Муатабар понизил голос и тоже оглянулся по сторонам:
— Ясно, что… Начнется большая война между полевыми командирами. Ведь только на словах они — братья и только на словах борются за общее дело. На самом деле, у каждого свой интерес. Каждый хочет стать хозяином Кабула. Это первый шаг к власти над страной. А потом надо делать второй шаг и третий.
Шаров молча ждал продолжения.
— Конечно, сильнее всех — Дустум, — сказал Дуканщик. А он знал, что говорит, ибо имел прямое или косвенное отношение к снабжению оружием всех полевых командиров. — И Шах Масуд тоже очень силен. Я думаю, они и станут хозяевами города. Правда, Омар Осторожный тоже рвется сюда. У Омара не хватит сил для борьбы с ними, но он умеет договариваться, и у него хорошая репутация. Возможно, эти двое возьмут его в свою компанию. А вот Хехматияра — вряд ли. Его все ненавидят. Я думаю, его не пустят в город, а если и пустят, то только через большую кровь. Но вряд ли он справится с Дустумом и Масудом…

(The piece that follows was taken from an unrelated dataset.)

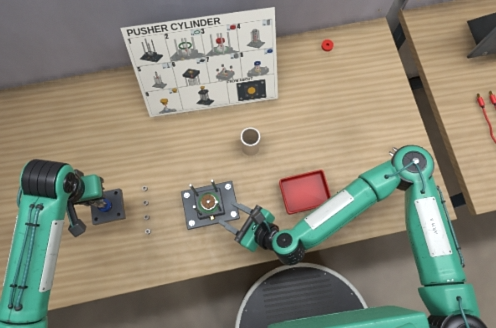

— Спасибо за информацию, Муатабар, — кивнул Шаров. — До новой встречи.
— Да хранит тебя Аллах, — ответил Дуканщик.
Тульская дивизия ВДВ
— Да что они там все, с ума посходили?! Куда все катится? Где власть, где сила?!
Василий Васильевич с раздражением выключил телевизор: утренние новости основательно завели его. Как, впрочем, заводили дневные и вечерние. Он вышел на кухню, где жена возилась с завтраком, резко, со скрежетом по полу, придвинул табуретку, сел. Вид у него был усталый, небольшие усы встопорщились.

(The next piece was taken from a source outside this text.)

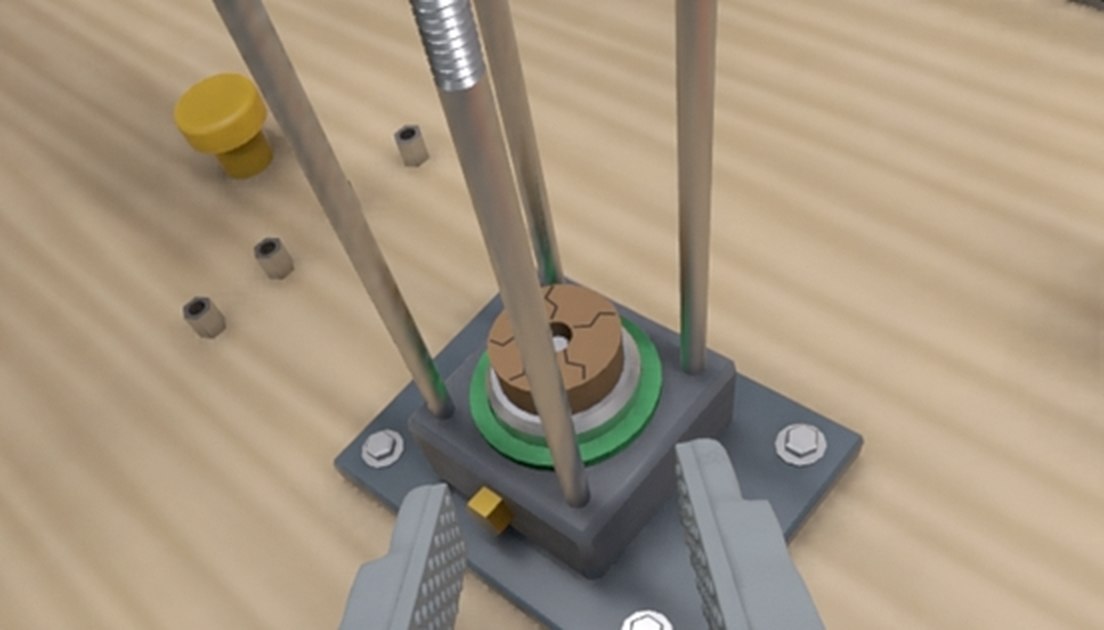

— Успокойся, Вася, — увещевающе произнесла Нинель Ивановна. — Зачем сам себя накручиваешь? Или мне разбить этот ящик?
— Да телевизор-то при чем? Разве из-за него в стране раскол и разброд? Пустая говорильня — слова вроде верные, а дел, результатов никаких! Шатаются из стороны в сторону, центральные и местные власти грызутся меж собой, как коты по весне. Новые эти, демократы, вроде как с американцами заигрывают, старые, коммунисты, готовы отбуксировать все назад, царьки местечковые страну на удельные княжества разорвать хотят. Везде демонстрации, митинги, все чего-то хотят, что-то требуют. Союз развалили, теперь Россию вот-вот развалят! А телевизор только показывает… Неча на зеркало пенять, если рожа крива!
— А ты, Вася, не смотри в телевизор, ты лучше в холодильник погляди! Чем тебя кормить? Чем о московских страстях болеть, скажи лучше, когда довольствие принесешь!
— Когда выдадут, тогда и принесу, — недовольно пробурчал хозяин. — Мы, что ли, одни сидим без денег? Паек дают, и то хорошо.
Ветров быстро съел привычную яичницу, задумчиво поболтал ложечкой в чашке с жидким чаем.
— Не в нас дело, мать, мы с тобой люди, ко всему привыкшие. Потерпим. Я про страну думаю. Как бы не просрали страну-то!
— Вася, вот лично ты что-то изменить можешь? Нет! Так зачем себе нервы трепать?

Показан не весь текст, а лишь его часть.